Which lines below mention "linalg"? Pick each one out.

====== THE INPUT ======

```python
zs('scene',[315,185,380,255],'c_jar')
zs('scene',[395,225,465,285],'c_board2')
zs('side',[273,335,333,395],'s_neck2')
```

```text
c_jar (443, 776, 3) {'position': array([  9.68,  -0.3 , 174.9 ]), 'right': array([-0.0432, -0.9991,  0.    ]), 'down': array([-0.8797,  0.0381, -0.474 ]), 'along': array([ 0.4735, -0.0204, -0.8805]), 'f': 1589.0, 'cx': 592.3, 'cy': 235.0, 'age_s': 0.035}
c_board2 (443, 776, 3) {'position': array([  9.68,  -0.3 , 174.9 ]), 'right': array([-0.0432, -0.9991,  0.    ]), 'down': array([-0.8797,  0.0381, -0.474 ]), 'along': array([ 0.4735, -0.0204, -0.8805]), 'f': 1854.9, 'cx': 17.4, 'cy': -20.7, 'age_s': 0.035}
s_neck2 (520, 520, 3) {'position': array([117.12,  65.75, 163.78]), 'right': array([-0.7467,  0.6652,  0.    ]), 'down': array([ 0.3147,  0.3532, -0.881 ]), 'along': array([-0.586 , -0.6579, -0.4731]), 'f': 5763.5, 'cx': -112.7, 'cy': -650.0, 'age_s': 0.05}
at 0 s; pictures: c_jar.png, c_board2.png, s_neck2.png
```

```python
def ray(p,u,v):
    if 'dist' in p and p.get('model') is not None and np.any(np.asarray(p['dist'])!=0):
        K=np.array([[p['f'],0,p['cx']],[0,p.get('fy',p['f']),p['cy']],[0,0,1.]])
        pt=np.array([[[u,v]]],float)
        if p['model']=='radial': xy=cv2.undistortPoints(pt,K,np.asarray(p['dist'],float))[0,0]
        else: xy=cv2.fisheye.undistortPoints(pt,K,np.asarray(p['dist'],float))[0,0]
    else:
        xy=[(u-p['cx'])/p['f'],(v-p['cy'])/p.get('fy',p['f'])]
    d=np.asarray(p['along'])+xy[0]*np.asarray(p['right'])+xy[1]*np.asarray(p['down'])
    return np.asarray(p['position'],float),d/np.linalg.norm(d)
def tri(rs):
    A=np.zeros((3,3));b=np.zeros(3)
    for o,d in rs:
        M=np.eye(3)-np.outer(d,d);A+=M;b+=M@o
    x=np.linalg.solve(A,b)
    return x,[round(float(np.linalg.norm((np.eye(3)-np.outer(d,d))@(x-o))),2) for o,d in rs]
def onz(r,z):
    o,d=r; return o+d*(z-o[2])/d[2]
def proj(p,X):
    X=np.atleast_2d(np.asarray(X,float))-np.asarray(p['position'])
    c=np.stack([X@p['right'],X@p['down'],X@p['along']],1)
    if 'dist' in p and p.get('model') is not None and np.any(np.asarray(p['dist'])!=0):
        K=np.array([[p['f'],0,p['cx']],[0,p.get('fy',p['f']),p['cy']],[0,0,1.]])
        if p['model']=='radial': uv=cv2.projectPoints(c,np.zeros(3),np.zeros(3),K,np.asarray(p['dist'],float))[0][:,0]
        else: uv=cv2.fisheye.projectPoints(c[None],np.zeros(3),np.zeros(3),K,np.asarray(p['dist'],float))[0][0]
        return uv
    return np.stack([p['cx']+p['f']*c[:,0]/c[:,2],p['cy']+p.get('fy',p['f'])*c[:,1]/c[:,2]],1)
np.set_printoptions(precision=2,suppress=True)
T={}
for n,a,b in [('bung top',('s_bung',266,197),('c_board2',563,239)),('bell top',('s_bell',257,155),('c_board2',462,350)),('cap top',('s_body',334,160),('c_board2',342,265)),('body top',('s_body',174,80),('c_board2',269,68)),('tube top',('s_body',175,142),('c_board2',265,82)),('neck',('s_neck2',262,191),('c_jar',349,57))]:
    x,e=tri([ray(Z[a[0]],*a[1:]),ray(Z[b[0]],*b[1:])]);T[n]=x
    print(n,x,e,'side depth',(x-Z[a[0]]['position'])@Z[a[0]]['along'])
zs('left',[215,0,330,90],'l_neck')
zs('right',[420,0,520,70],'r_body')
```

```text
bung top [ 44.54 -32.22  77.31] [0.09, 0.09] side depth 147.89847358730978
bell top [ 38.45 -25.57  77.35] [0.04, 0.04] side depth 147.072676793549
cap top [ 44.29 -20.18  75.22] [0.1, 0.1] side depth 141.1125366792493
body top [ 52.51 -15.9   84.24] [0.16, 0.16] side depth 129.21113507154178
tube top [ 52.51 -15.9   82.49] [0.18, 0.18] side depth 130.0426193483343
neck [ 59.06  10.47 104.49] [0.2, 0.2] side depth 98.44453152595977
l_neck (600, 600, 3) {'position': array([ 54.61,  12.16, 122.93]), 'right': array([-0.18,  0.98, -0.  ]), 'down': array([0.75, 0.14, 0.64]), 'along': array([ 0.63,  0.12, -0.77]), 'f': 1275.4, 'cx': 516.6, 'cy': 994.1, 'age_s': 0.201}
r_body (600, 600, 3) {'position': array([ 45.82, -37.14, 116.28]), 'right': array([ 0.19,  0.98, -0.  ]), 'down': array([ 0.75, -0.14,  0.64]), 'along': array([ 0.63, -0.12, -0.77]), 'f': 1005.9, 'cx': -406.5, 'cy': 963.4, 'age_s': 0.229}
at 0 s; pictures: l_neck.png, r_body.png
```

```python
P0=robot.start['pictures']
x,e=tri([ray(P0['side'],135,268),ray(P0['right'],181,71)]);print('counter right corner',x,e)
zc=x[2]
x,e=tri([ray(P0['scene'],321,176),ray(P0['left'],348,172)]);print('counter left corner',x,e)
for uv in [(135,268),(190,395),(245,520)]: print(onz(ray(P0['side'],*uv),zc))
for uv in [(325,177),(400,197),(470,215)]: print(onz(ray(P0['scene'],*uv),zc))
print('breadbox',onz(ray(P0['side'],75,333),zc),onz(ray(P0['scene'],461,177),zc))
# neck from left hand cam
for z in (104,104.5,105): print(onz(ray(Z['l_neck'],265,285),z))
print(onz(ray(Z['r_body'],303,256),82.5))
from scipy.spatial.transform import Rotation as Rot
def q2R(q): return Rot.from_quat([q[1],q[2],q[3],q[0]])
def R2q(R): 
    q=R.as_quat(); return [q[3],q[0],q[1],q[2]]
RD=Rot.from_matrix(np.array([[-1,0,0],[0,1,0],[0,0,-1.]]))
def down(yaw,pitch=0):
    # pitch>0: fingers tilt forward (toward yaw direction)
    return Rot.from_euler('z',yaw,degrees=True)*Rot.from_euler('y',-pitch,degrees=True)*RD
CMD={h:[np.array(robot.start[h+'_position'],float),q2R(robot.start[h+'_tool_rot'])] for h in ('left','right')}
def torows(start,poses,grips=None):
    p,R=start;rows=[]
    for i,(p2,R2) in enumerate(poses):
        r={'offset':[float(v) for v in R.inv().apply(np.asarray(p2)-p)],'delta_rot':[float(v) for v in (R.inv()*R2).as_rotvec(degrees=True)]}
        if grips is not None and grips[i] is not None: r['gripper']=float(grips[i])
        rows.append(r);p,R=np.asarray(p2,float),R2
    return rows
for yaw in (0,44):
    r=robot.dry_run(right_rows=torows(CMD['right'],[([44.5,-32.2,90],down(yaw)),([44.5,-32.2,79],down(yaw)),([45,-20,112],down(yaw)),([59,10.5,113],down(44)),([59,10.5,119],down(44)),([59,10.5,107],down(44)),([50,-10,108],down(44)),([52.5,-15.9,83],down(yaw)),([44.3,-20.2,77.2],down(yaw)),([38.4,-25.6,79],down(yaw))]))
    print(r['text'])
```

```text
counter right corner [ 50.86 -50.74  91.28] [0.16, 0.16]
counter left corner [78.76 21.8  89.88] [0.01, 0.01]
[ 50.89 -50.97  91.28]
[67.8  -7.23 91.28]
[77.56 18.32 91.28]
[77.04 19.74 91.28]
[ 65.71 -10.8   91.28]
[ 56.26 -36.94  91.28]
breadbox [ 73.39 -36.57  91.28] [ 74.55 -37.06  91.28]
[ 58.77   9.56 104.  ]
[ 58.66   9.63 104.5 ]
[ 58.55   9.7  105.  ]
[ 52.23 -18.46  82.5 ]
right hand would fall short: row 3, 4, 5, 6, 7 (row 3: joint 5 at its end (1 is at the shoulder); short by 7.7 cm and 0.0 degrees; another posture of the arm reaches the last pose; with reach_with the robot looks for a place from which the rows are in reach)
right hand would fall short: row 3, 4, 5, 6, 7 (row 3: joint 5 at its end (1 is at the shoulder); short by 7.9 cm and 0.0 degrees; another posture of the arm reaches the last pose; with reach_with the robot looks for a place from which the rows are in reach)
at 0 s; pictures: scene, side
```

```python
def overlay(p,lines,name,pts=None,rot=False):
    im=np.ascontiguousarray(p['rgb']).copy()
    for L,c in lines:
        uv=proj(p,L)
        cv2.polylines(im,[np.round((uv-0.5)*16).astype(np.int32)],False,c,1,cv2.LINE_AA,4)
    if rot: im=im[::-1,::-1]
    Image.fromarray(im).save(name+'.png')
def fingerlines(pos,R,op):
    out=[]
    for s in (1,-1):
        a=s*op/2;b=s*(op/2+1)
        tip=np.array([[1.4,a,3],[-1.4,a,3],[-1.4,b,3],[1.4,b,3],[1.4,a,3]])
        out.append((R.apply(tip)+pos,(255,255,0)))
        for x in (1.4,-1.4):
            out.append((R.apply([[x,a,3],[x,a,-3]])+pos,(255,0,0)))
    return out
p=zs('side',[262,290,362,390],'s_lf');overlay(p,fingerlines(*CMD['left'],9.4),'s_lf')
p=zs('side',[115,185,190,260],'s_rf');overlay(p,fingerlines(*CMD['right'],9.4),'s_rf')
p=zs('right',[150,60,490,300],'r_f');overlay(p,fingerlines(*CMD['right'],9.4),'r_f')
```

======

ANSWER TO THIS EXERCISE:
    return np.asarray(p['position'],float),d/np.linalg.norm(d)
    x=np.linalg.solve(A,b)
    return x,[round(float(np.linalg.norm((np.eye(3)-np.outer(d,d))@(x-o))),2) for o,d in rs]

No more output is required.